To date (about one month after launch), we’ve been able to reach over 500 individuals socially, and have connected with over 150 individuals for phone calls and in-person meeting follow-ups.
From there, we will establish educational toolkits and resources, including skilled professionals, to help young adults address a variety of different issues that impact this generation: how to handle relationship discussions, planning for career and family, health insurance guidance, life insurance planning, financial planning, and more.
Why did you pick the young adult age range to focus on?
Research has shown that the age range most impacted is 18-35 years old. For this reason, we welcome anyone in this age group (and their caregivers) to be a part of our mission.

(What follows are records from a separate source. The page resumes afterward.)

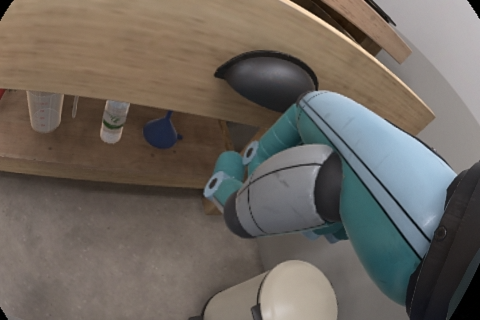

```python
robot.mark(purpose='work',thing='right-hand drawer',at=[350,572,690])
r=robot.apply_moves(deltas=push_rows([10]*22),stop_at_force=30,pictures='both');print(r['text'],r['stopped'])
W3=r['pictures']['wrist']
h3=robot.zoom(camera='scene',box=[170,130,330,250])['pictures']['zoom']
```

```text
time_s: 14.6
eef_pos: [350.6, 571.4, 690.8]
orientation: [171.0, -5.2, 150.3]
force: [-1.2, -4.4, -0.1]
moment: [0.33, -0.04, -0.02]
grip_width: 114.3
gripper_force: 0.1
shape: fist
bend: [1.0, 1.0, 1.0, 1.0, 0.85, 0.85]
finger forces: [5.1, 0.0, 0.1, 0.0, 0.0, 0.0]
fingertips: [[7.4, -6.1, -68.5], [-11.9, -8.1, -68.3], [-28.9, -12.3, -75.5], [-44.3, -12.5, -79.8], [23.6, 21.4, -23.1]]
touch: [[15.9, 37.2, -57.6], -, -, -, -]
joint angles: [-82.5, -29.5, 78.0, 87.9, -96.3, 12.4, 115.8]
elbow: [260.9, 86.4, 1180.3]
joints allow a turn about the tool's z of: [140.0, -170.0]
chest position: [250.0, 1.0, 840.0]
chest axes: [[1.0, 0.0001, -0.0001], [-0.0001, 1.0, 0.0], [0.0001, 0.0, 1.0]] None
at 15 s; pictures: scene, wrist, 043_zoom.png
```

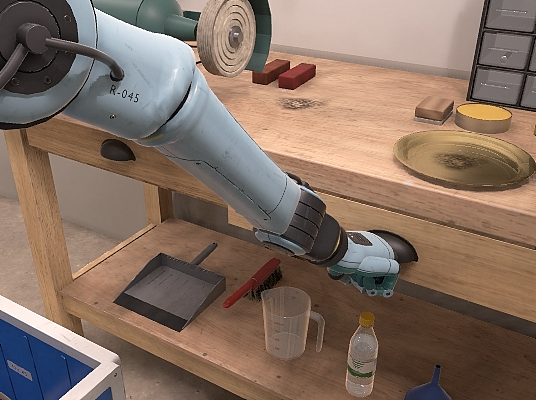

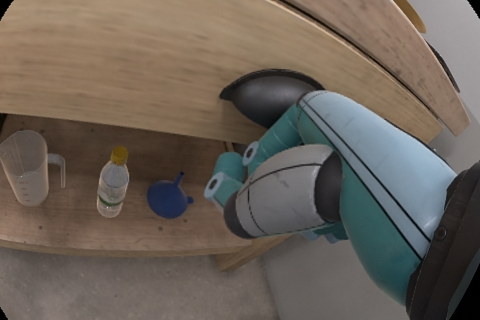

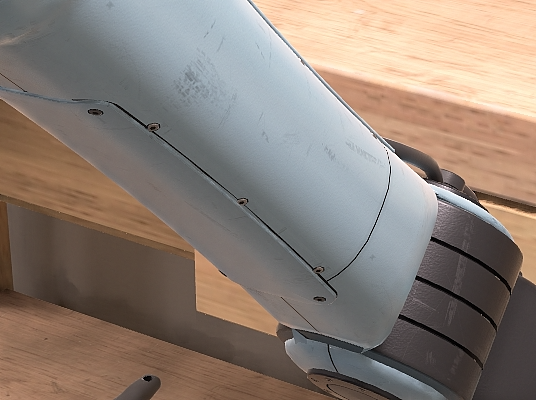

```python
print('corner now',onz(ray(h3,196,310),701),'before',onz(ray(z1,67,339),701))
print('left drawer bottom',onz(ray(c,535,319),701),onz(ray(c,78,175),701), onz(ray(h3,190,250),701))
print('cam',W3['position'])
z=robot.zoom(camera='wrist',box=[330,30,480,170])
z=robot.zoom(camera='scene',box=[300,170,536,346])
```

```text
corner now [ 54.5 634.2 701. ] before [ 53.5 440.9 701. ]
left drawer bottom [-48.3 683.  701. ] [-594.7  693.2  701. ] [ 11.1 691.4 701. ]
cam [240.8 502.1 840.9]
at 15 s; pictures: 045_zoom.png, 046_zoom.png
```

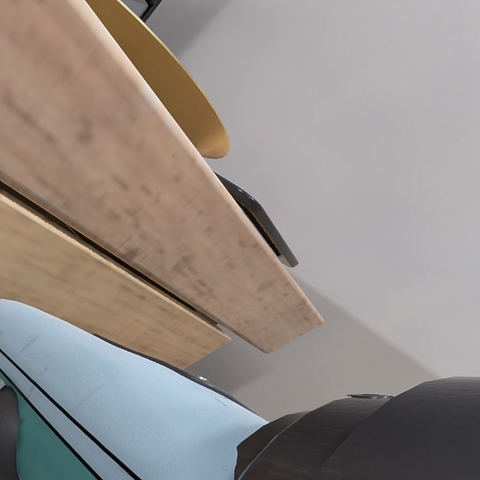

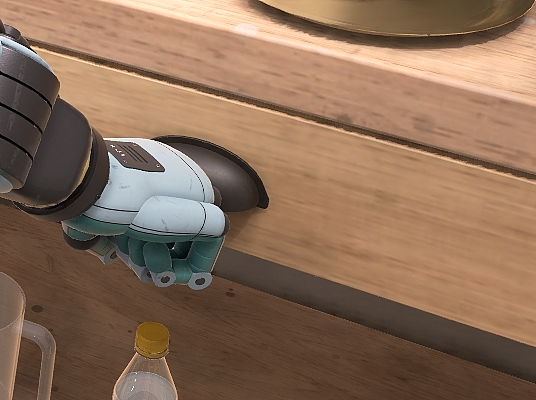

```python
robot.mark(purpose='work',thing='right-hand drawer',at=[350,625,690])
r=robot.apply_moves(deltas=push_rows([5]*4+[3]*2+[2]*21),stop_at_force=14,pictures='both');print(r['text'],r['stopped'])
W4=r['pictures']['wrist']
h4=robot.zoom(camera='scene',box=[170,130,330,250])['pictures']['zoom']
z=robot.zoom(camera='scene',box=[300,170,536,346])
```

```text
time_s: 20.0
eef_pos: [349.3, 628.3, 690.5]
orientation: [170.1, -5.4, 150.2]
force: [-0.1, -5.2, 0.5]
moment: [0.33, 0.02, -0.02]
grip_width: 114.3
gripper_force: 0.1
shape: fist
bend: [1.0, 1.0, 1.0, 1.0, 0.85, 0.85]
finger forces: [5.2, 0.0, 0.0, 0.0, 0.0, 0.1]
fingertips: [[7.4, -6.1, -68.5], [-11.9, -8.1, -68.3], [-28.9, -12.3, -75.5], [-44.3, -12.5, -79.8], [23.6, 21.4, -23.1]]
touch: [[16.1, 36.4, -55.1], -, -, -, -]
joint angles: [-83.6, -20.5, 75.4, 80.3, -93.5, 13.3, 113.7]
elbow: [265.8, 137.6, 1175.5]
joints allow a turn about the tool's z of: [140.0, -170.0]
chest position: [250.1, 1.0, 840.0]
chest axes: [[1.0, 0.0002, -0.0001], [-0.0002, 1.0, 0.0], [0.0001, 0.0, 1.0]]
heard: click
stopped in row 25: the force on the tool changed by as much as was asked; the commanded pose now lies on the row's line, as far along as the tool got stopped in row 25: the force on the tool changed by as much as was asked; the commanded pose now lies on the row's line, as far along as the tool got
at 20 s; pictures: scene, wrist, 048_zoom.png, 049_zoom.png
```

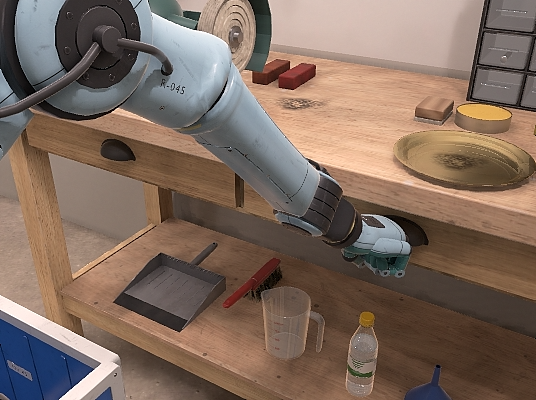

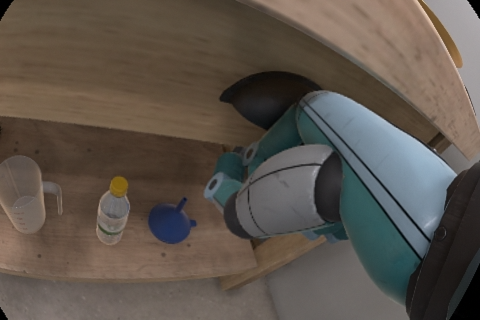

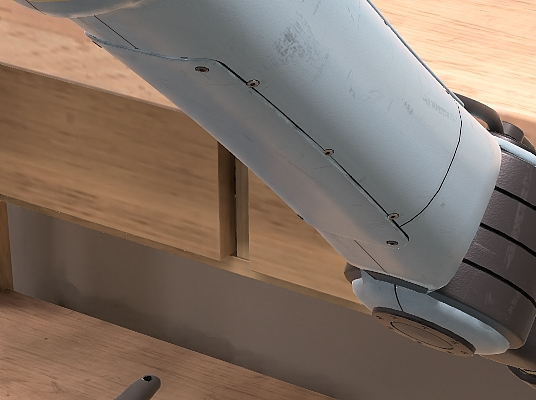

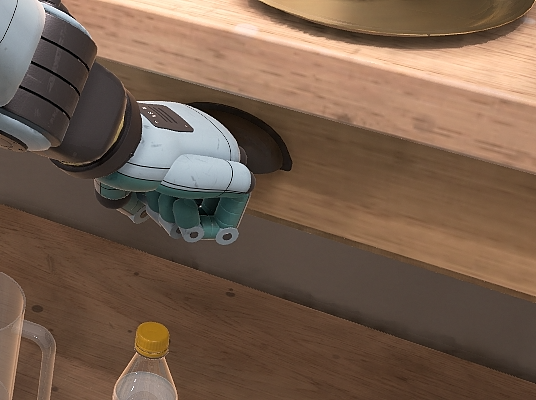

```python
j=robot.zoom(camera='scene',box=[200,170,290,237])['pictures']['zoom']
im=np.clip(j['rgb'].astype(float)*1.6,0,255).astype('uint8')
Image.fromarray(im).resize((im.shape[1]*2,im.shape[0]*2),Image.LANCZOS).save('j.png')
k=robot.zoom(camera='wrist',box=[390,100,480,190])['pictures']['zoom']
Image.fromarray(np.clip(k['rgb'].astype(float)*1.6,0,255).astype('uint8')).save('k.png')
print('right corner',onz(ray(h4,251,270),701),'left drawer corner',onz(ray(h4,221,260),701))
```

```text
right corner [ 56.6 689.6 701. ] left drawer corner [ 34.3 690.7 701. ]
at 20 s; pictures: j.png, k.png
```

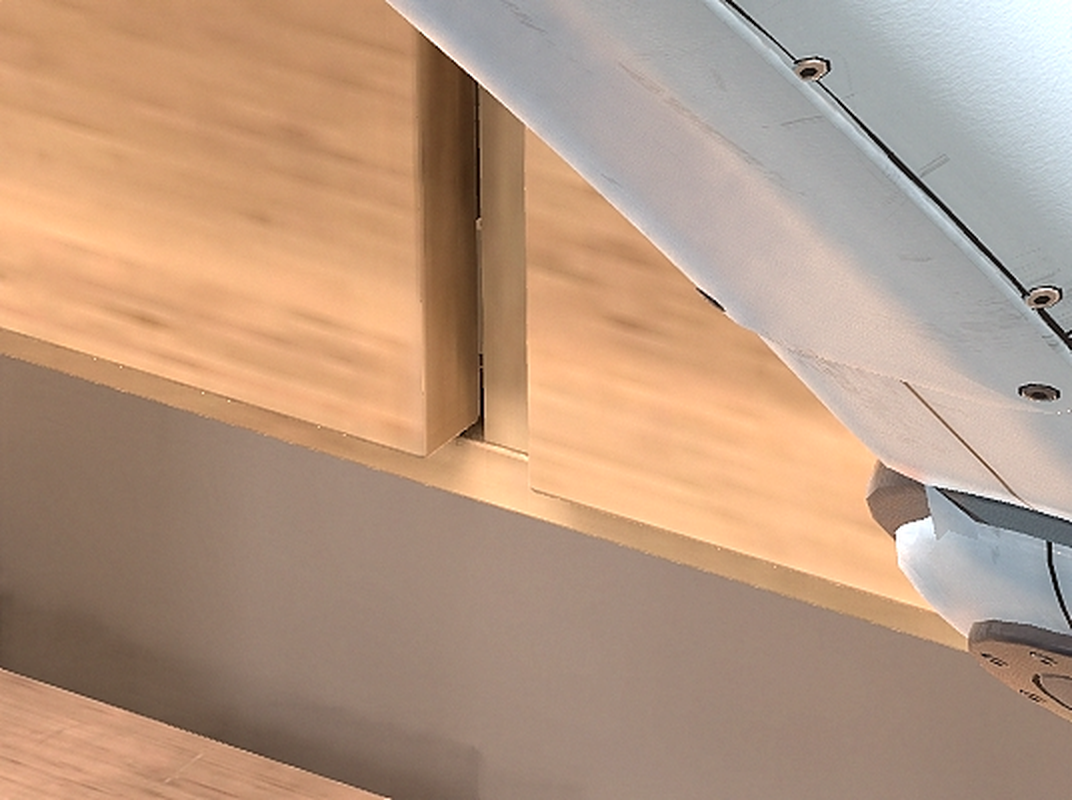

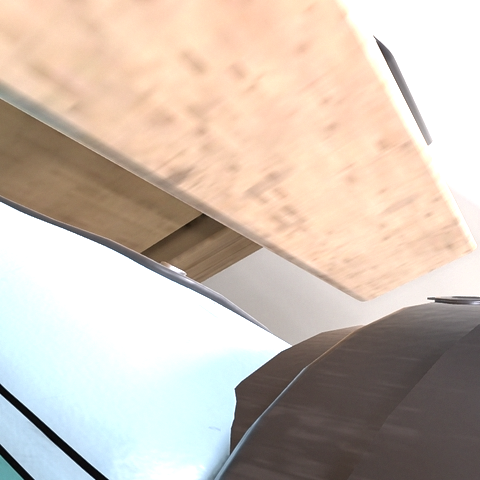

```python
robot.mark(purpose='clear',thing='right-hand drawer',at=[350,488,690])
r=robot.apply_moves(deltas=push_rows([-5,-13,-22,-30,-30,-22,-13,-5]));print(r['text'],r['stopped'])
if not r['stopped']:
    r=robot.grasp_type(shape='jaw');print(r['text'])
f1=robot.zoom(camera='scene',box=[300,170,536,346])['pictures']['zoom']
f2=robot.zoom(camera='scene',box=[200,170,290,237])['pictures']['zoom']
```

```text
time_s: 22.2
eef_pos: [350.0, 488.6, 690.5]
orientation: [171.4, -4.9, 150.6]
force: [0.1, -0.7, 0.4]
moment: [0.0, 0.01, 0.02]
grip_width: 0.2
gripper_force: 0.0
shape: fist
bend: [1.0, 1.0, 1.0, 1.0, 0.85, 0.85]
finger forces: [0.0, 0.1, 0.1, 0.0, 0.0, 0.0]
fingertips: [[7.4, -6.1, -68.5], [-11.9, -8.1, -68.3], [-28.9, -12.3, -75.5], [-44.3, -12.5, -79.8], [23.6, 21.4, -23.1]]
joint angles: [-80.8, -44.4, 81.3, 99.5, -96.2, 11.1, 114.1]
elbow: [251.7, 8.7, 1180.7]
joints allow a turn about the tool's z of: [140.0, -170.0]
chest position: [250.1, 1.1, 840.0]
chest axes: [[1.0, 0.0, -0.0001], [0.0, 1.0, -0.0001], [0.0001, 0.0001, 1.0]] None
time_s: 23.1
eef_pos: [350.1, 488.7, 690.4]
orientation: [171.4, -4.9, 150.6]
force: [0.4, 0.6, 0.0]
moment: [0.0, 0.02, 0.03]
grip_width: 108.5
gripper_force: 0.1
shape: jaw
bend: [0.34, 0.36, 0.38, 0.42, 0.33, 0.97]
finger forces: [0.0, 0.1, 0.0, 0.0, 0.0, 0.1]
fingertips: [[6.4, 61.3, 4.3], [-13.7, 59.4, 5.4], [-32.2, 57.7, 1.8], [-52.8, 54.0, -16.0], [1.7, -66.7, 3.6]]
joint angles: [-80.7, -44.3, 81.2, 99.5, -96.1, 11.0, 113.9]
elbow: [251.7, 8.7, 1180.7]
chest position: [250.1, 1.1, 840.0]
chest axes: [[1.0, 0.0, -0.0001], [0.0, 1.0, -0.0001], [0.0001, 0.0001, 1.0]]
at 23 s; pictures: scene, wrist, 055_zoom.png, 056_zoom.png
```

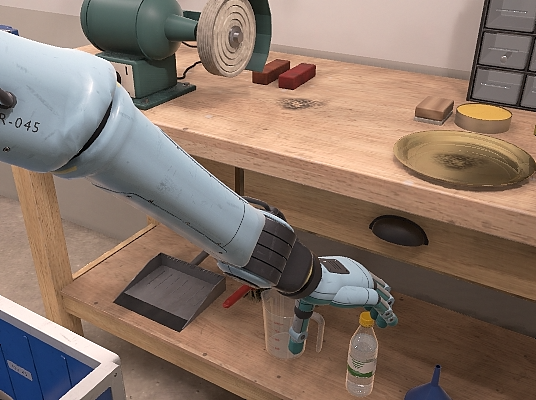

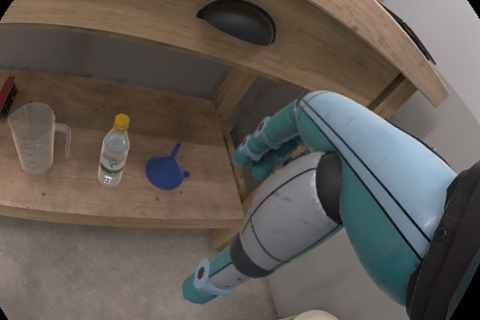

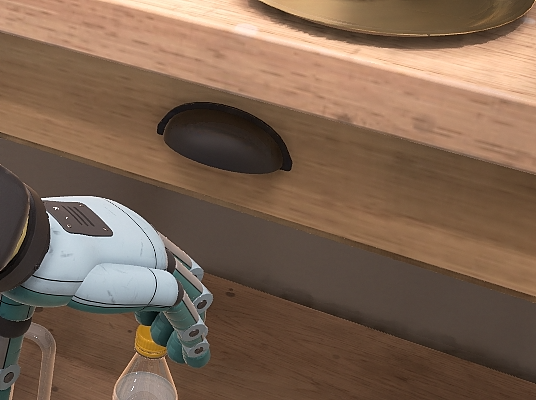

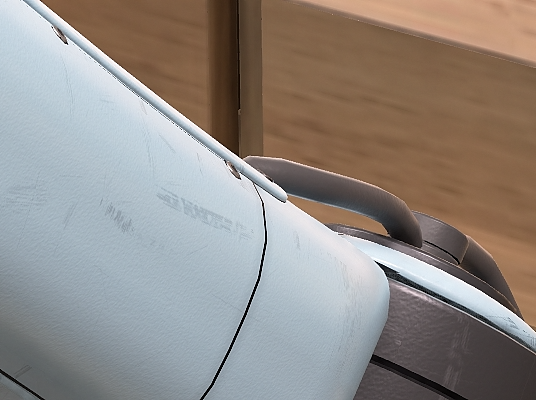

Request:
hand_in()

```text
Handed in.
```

You were at the recent 2019 ADA Scientific Sessions talking about your new org. Anything to share from that conference?
From my personal perspective, this year was one of the most exciting times to be a part of ADA! I was far more interested in the research this year, as there were a lot of sessions and break-outs on the psychosocial impacts of living with diabetes. Additionally, the public health and policy focus was more front and center this year for me, than years prior. I think a part of this is because ADA is recognizing the need to shift and address the innovation and collaboration needed to address all of our many issues on foundational levels.
My favorite part, I have to admit, was the DiabetesMine #DData event on June 7! This day, above all others, always has deeper connections. It wasn’t as “sciency” (though I consider myself a #nerdalert !) as the research sessions at ADA, and offered the intimate, relational setting that science oftentimes misses.
What else would you like the D-Community to know about your new peer support org?
Our Odyssey would love the opportunity to work closely with ADA, JDRF, Beyond Type 1 and some of the other communities and orgs... to offer our services in connecting young adults impacted with T1D an opportunity to connect with other young adults in similar situations.
Thanks, Kristina! We look forward to seeing what comes next for Our Odyssey.